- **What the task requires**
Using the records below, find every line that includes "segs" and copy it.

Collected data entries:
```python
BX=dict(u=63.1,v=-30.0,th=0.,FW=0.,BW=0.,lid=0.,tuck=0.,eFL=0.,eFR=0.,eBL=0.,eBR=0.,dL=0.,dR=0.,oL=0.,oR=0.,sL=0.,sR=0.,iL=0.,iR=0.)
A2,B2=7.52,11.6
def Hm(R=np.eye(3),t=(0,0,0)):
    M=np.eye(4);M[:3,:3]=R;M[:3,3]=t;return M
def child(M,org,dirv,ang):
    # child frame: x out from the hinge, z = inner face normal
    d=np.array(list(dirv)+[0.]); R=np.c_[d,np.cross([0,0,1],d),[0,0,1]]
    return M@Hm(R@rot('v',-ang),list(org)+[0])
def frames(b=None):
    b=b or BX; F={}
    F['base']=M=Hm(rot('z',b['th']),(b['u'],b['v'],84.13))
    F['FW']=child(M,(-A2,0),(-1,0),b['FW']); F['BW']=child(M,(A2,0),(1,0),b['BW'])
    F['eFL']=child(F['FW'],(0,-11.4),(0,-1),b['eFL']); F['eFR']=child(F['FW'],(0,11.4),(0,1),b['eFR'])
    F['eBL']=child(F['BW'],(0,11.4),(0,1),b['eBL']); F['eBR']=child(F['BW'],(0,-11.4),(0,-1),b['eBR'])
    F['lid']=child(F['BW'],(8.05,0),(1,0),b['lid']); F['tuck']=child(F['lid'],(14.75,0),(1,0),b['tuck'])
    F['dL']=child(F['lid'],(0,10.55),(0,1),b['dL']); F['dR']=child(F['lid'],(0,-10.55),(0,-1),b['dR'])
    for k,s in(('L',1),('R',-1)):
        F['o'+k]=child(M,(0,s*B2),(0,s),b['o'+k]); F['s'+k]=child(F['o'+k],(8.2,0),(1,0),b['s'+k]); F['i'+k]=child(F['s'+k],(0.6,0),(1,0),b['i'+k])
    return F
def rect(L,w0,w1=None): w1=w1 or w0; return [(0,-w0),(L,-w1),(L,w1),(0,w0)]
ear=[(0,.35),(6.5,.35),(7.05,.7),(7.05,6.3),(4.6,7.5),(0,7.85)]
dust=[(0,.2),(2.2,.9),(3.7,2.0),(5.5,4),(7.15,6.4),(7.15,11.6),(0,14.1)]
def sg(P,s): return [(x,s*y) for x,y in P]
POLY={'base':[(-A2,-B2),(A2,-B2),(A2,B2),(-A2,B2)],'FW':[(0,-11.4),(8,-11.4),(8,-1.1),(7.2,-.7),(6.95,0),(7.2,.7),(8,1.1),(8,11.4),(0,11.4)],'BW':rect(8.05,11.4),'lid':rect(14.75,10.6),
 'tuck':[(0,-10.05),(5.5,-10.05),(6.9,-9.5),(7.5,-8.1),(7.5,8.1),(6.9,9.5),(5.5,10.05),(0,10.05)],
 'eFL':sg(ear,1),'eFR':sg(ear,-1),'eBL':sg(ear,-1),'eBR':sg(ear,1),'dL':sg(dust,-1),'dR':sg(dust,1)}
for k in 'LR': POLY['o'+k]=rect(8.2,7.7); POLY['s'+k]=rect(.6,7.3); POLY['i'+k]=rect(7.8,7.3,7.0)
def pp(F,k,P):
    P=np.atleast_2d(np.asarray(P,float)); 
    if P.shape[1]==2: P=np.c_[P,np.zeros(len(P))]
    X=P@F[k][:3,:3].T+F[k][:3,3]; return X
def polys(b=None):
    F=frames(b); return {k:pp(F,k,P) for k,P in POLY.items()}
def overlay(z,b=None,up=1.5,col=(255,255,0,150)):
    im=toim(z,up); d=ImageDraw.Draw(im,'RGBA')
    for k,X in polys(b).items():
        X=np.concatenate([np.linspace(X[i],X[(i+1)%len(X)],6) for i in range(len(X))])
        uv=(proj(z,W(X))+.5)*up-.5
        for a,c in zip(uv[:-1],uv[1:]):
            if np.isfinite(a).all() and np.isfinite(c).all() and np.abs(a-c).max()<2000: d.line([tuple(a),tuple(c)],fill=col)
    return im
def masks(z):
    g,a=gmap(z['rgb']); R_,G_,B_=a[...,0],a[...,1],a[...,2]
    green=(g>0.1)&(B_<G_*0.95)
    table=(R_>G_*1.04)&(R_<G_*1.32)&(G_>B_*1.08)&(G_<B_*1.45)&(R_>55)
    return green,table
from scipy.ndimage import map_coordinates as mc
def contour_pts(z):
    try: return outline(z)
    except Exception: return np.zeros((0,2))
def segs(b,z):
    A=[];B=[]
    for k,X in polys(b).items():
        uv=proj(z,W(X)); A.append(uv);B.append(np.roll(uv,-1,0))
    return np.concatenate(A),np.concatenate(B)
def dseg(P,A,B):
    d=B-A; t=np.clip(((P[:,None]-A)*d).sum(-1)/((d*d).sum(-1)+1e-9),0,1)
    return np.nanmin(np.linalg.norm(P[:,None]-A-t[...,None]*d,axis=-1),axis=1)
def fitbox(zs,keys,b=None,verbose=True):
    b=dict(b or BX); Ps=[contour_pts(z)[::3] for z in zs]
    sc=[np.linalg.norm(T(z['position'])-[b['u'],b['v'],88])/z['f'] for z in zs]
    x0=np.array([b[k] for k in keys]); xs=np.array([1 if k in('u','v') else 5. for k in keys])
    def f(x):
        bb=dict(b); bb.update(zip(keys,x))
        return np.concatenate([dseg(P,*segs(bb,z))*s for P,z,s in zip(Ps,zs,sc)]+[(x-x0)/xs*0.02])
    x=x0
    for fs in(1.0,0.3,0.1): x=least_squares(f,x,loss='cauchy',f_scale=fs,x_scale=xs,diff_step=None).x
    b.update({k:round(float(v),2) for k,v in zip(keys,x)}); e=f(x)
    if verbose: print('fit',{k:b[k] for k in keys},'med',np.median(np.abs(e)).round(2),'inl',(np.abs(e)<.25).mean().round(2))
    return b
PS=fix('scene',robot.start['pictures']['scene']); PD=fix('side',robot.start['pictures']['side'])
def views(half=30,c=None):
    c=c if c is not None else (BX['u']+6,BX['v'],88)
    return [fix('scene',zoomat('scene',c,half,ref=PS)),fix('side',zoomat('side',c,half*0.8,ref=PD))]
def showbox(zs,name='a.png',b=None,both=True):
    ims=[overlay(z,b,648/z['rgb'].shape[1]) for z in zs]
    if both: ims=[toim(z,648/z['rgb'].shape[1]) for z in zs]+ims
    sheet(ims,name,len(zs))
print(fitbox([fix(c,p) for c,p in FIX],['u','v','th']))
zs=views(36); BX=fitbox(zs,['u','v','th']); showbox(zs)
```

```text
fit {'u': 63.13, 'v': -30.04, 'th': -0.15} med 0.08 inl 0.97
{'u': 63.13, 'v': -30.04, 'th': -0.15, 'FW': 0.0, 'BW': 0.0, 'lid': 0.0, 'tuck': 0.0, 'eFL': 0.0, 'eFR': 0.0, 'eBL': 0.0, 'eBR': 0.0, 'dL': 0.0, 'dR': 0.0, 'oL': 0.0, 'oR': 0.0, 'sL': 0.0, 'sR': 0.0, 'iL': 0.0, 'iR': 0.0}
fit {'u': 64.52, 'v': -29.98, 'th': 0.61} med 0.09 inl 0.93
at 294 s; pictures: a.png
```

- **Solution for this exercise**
def segs(b,z):
        return np.concatenate([dseg(P,*segs(bb,z))*s for P,z,s in zip(Ps,zs,sc)]+[(x-x0)/xs*0.02])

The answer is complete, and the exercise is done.